Gunmen kidnap five policemen as clashes erupt in Iraq

May 18, 2013 06:41 pm | Updated November 16, 2021 08:20 pm IST - Ramadi

Iraqis gather at the scene of a bomb attack in Baqouba, northeast of Baghdad, Iraq, on May 17, 2013, that killed dozens of people at a Sunni mosque as worshippers were emerging from Friday prayers.

Iraqis gather at the scene of a bomb attack in Baqouba, northeast of Baghdad, Iraq, on May 17, 2013, that killed dozens of people at a Sunni mosque as worshippers were emerging from Friday prayers.

Armed tribesmen clashed with Iraqi troops on Saturday in the Sunni-dominated province of Anbar, where gunmen kidnapped five policemen, security officials said.

The policemen were abducted on Saturday while on their way to a police station about 160 km east of Ramadi.

Ramadi is the main city in the province, which has been a focal point for anti-government protests that began in December against the Shiite-led Government.

In the Abu Risha area north of Ramadi, clashes erupted when troops sought to enter the area.
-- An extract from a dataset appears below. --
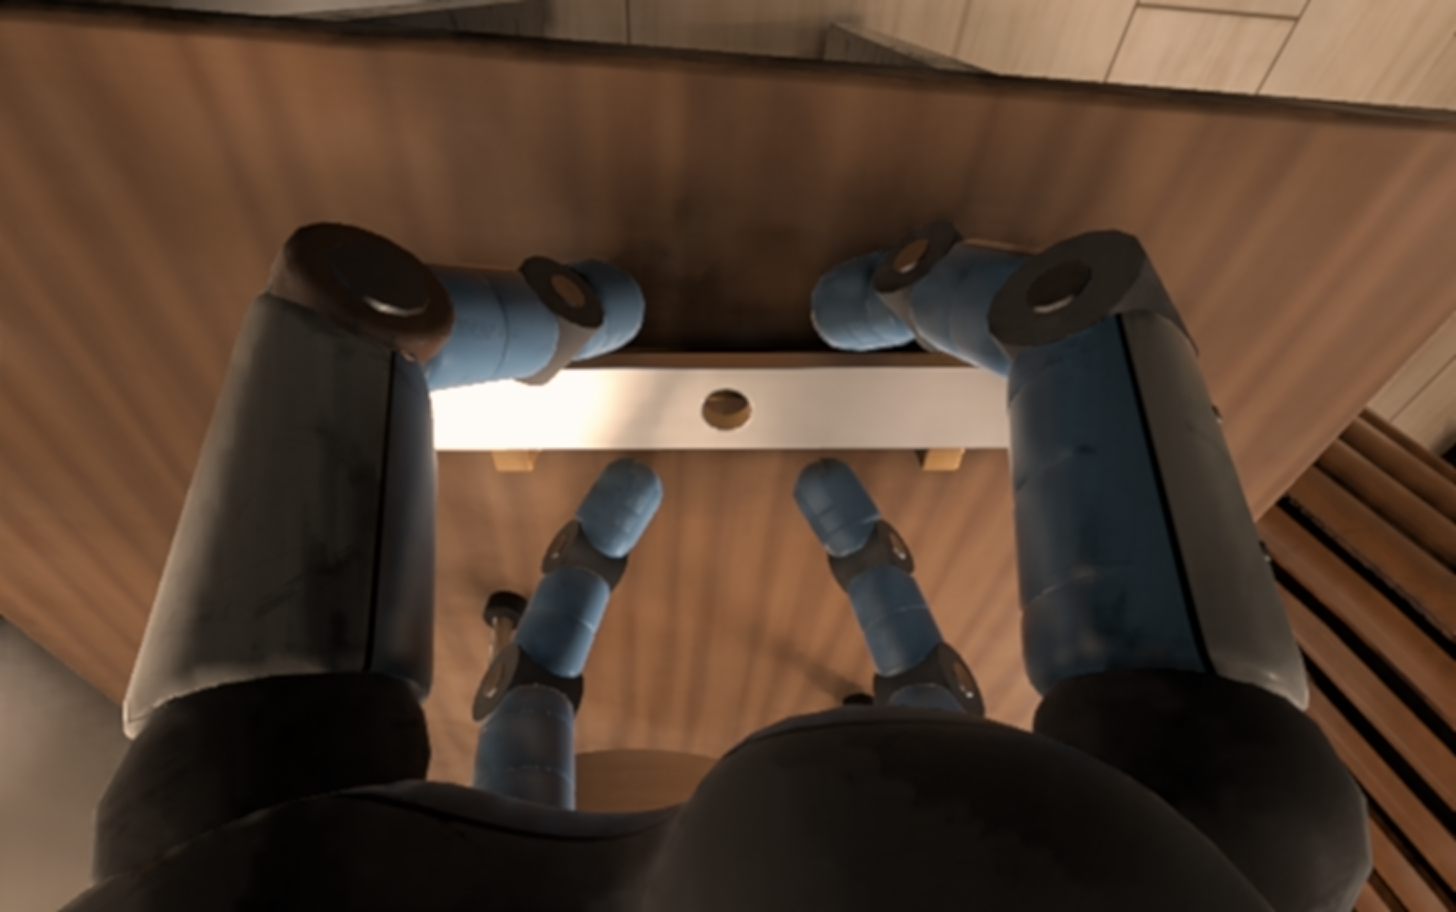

Troops withdrew after three hours of gunfire, during which two tribesmen were killed.

A member of the Abu Risha tribe is accused in the killings of five soldiers in April.

The soldiers were killed near a protest camp a few days after about 53 people were killed and 110 injured in clashes that followed the army’s crackdown on Sunni protesters in the town of Heweja, near the oil-producing northern city of Kirkuk.

The clampdown further infuriated Iraq’s Sunni minority, which has held protests demanding that Prime Minister Nuri al-Maliki repeal laws they claimed target Sunnis.

On Friday, a series of bombings killed at least 90 people and wounded more than 180 in Iraq.

A rise in attacks in recent months has stoked fears of a return to the kind of sectarian violence that drove Iraq to the brink of civil war in 2006 and 2007.